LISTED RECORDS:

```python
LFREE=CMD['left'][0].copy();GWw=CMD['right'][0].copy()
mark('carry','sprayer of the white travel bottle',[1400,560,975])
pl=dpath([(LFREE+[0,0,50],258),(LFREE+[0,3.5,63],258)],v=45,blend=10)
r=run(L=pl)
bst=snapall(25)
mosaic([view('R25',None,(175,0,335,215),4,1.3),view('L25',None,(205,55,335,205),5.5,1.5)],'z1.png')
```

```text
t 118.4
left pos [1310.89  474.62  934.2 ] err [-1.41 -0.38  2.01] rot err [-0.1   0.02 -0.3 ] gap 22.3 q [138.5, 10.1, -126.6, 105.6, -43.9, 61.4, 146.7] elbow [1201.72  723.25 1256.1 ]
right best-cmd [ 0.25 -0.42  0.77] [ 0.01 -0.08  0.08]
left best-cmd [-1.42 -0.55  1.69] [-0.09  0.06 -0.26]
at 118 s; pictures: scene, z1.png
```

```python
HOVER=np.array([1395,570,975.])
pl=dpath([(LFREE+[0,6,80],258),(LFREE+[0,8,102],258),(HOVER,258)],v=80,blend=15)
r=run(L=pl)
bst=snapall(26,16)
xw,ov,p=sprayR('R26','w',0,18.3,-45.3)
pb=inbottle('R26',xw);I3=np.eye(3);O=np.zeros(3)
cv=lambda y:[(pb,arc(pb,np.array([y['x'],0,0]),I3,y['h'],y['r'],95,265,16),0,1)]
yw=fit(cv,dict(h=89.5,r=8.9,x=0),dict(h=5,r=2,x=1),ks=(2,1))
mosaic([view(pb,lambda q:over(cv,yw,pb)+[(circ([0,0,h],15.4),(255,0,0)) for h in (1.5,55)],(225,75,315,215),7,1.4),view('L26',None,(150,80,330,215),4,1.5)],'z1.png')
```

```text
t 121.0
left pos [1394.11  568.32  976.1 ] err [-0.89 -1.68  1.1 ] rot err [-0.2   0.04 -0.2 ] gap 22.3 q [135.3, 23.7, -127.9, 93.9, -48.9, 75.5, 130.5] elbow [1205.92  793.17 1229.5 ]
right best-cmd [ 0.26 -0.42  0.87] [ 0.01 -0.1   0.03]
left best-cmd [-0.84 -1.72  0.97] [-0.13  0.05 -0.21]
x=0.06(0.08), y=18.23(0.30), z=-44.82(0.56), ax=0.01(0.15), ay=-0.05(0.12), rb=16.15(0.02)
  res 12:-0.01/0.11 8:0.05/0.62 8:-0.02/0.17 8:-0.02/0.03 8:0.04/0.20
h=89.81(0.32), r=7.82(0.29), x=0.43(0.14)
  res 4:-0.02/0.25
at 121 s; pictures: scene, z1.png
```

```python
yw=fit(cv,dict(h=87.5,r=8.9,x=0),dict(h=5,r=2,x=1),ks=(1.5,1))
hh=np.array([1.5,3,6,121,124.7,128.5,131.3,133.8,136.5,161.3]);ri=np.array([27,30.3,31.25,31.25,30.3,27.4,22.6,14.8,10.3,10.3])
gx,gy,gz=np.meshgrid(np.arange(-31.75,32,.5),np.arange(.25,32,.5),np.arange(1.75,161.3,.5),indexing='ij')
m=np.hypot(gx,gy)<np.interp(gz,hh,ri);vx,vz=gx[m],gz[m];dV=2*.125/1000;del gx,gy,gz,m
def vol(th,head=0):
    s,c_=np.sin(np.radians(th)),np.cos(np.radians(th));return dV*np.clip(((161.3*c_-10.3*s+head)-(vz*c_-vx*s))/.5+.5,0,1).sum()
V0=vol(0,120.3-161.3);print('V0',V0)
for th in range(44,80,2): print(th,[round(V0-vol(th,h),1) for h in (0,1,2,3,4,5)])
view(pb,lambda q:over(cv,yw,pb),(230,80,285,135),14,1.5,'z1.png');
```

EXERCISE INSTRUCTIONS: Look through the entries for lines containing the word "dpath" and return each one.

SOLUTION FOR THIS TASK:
pl=dpath([(LFREE+[0,0,50],258),(LFREE+[0,3.5,63],258)],v=45,blend=10)
pl=dpath([(LFREE+[0,6,80],258),(LFREE+[0,8,102],258),(HOVER,258)],v=80,blend=15)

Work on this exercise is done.